Por supuesto que no. Nombeko prometió que sólo se inventaría el mínimo indispensable, y se volvió hacia el presidente Hu para explicarle que al primer ministro no le gustaba que se hubiera entrometido en la conversación.

—Lo comprendo —convino Hu Jintao—. Pero ahora, haga el favor de traducir y dígale que he asimilado las palabras, tanto las de él como las suyas, y que tengo suficiente criterio político para distinguirlas.

Acto seguido, Hu Jintao pasó a responder de un modo extenso, mencionando de paso las cuestiones relativas a la base de Guantánamo, donde había presos que llevaban cinco años esperando a que les dijeran de qué se los acusaba. El presidente también estaba al tanto del enojoso incidente de 2002, cuando Suecia aceptó dócilmente la voluntad de la CIA y expulsó a dos egipcios, abocándolos así a prisión y torturas, para que luego resultara que al menos uno de ellos era inocente.

Después, ambos mandatarios hablaron un poco más, hasta que a Reinfeldt le pareció que ya habían dicho bastante y podían pasar a tratar del medio ambiente. Esta parte de la entrevista fue más ligera.

Poco después se sirvió té y bizcocho, incluso a la intérprete. Aprovechando la atmósfera distendida en torno a la mesita, el chino expresó discretamente su deseo de que la crisis y las tensiones de la víspera se hubieran resuelto positivamente.

Sí, gracias, respondió el sueco, aunque sin demasiada convicción. Nombeko se dio cuenta de que Hu Jintao quería saber más y añadió, por pura cortesía y saltándose a Reinfeldt, que habían decidido meter la bomba en una gruta y tapar la entrada para siempre. Entonces se le ocurrió que quizá debería haberse callado lo que acababa de decir, pero que en cualquier caso no era algo inventado.

En su juventud, Hu Jintao había trabajado bastante en asuntos relacionados con las armas nucleares (todo había empezado con el viaje a Sudáfrica) y sentía curiosidad en nombre de su país por el destino de la bomba en cuestión. Sin duda, el arma tenía un par de decenios de antigüedad, y además China no la necesitaba, ya disponía de megatones de sobra. Pero si los informes de los servicios secretos estaban en lo cierto, esa misma bomba, desmontada, podría proporcionar a su país un conocimiento único de la tecnología nuclear sudafricana, o mejor dicho, israelí. Y ese conocimiento, a su vez, podía convertirse en una pieza importante del rompecabezas a la hora de analizar la relación de fuerzas entre Israel e Irán. Además, Irán era un buen amigo de China. O relativamente bueno. El petróleo y el gas fluían de Irán en dirección al este, pero China nunca había tenido aliados más penosos que los dirigentes de Teherán (excepción hecha de Pyongyang). Entre otras cosas, eran desesperantemente difíciles de interpretar. ¿En verdad estaban fabricando sus propias armas nucleares? ¿O la retórica era la única arma de que disponían, al margen del armamento convencional?
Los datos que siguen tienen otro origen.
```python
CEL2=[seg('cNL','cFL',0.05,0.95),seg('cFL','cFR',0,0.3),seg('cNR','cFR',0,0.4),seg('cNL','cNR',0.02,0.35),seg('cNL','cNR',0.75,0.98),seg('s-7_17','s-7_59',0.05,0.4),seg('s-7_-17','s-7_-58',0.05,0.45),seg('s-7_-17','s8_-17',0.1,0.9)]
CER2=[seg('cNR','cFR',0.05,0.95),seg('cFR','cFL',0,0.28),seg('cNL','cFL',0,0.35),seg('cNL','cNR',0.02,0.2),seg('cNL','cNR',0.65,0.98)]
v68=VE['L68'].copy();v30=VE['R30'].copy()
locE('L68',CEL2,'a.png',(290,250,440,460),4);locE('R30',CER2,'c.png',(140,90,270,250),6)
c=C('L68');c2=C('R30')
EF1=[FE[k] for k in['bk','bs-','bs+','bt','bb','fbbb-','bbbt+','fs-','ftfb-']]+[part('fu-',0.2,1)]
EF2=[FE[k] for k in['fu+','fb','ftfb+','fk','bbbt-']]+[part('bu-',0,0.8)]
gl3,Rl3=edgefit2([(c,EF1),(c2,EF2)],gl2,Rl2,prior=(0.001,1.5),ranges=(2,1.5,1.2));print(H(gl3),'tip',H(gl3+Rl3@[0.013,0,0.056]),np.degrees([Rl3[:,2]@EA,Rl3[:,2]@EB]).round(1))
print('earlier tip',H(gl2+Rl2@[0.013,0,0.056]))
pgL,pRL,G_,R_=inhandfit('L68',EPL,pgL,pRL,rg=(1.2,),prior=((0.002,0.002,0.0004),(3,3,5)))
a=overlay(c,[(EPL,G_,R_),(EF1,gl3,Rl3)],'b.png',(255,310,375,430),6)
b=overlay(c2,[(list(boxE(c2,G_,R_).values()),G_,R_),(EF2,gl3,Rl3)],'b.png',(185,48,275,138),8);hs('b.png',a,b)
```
—¿Me equivoco o el señor presidente podría ser un potencial comprador de la bomba? —lo interrumpió Nombeko—. ¿Quiere que le pregunte al primer ministro si está dispuesto a cedérsela? ¿A modo de presente, como gesto de consolidación de la paz y la amistad entre ambos países?

Mientras Hu Jintao pensaba que existían presentes de paz más adecuados que una bomba atómica de tres megatones, Nombeko argumentó que China ya poseía tantas bombas de este tipo que una más o menos no haría daño a nadie. Y estaba segura de que Reinfeldt vería con buenos ojos que la bomba desapareciera al otro lado del globo terráqueo. O aún más lejos, si era posible.

El chino repuso que, como era sabido, hacer daño estaba en la naturaleza de las bombas atómicas, aunque, por supuesto, no fuera deseable. Pero que, si bien la señorita Nombeko había interpretado correctamente su interés por la bomba sueca, difícilmente podría considerarse apropiado pedirle semejante favor al primer ministro. Por eso le solicitaba a Nombeko que se ciñera a su labor de intérprete, antes de que el primer ministro sueco tuviera motivos para volver a irritarse.

Sin embargo, ya era demasiado tarde.

—¿De qué demonios están hablando? ¡Usted debe traducir para mí y nada más!

—Sí, disculpe, señor, sólo intentaba solucionarle a usted un problema. Pero no me ha salido bien. Así que hable, por favor. De medio ambiente y de derechos humanos y tal.

El primer ministro volvió a experimentar la sensación de irrealidad que lo había acompañado en las últimas veinticuatro horas. Su propia intérprete había pasado de secuestrar gente a secuestrar la entrevista con un jefe de Estado extranjero.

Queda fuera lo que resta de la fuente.